Ai, ai, nessas horas é contar até dez e responder com educação, repassando para o sujeito este ótimo vídeo do genial Marcelo Adnet.
Sim, a cidade tem que manter uma política de subsídios para o transporte coletivo a fim de estimular seu uso em detrimento ao transporte individual. Se não garantirmos opções boas e acessíveis, não conseguiremos desarmar essa que é uma das piores bombas-relógio da maior cidade do país.
E não é só evitar que o preço da passagem suba, e sim garantir qualidade e conforto para trazer o público que não é usuário de transporte coletivo para ele (aos poucos, é claro, porque não tenho tanta esperança no senso de coletividade da classe média paulistana assim). Enquanto isso, encarecer o transporte individual a ponto de ser um mau negócio usar carro a todo o momento, destinando os recursos dessas taxas e afins à ampliação da rede pública.
Com esse reajuste do dia 05, combinado com o do preço dos táxis (+18%), seguimos na toada de incentivar o transporte motorizado individual (porque novas ciclovias que é bom, neca, só de final de semana para as famílias passearem). Nunca na história dessa país se produziu e se comprou tantos carros. Ótimo para quem está tendo acesso a bens de consumo pela primeira vez e para parte da economia, mas se não avaliarmos os impactos dessas ações, estaremos cavando nossa própria cova.
Durante a crise econômica global, quando se aventou contrapartidas trabalhistas, sociais e ambientais às montadoras de automóveis que receberam benefícios de bilhões, chiaram as velhas e boas carpideiras do mercado, dando entrevistas às rádios pelo viva-voz de seus SUVs, bradando que o papel do Estado não é impor condições e criar entraves ao progresso. Por que, afinal de contas, todos nós sabemos que o papel do Estado é dar tiro em estudante para proteger a integridade do status quo.
E o pobre do metrô, que segue com grandes inaugurações apenas em anos pares (quem advinhar o porquê ganha um bilhete múltiplo de 17).
Em se tratando desse transporte, temos que ficar com dois pés atrás. Ou com os dois olhos no chão. Por aqui, cidadãos comuns e trabalhadores morrem em acidentes ocorridos em obras sob responsabilidade de empreiteiras contratadas pelo governo, como foi o caso da linha 4, em que o chão se abriu e engoliu quem estava perto. Em Salvador, a construção do metrô de tão lenta virou piada padrão entre taxistas. Em Brasília, as obras passaram anos atoladas na lama de denúncias.
E o governo federal continua acreditando que o povo precisa é de trem-bala…

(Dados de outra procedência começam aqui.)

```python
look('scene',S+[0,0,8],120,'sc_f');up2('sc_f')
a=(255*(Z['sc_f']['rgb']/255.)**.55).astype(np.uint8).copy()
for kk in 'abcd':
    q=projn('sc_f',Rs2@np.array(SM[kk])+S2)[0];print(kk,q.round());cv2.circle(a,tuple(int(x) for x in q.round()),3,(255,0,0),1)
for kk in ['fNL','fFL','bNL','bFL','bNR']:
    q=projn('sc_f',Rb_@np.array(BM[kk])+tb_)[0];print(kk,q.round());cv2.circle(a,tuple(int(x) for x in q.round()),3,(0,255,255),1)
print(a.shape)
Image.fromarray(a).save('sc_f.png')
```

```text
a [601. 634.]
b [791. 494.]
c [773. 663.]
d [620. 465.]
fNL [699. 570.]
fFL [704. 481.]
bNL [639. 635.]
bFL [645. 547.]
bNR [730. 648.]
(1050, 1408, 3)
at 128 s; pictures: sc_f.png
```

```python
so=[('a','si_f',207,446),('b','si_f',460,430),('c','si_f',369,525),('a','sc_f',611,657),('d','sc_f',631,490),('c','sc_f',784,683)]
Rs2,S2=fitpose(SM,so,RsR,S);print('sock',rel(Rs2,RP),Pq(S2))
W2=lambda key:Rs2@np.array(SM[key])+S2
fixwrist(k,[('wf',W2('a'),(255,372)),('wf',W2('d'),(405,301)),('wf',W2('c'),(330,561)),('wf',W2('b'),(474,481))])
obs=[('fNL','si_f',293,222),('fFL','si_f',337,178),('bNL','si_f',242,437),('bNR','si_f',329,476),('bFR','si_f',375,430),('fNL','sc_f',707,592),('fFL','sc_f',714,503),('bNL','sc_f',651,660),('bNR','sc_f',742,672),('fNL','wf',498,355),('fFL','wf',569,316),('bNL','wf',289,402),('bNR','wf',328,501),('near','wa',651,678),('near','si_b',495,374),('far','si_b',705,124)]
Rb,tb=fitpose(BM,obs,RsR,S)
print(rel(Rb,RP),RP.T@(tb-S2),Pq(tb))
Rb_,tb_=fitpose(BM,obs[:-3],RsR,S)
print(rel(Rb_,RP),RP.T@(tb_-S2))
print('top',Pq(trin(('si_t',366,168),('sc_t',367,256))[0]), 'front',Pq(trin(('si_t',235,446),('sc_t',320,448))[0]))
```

Fui guardando ao longo do tempo aqueles folhetinhos do metrô com a malha existente e a projetada. No mundo da fantasia, a população, que passa perrengue com o transporte público, tem uma malha fantástica à disposição. Será que se juntar todos esses folhetinhos, posso processar o Estado por propaganda enganosa ou organizar um protesto?
Melhor não. Do jeito em que andam as coisas, vai que eu levo borrachada da polícia militar.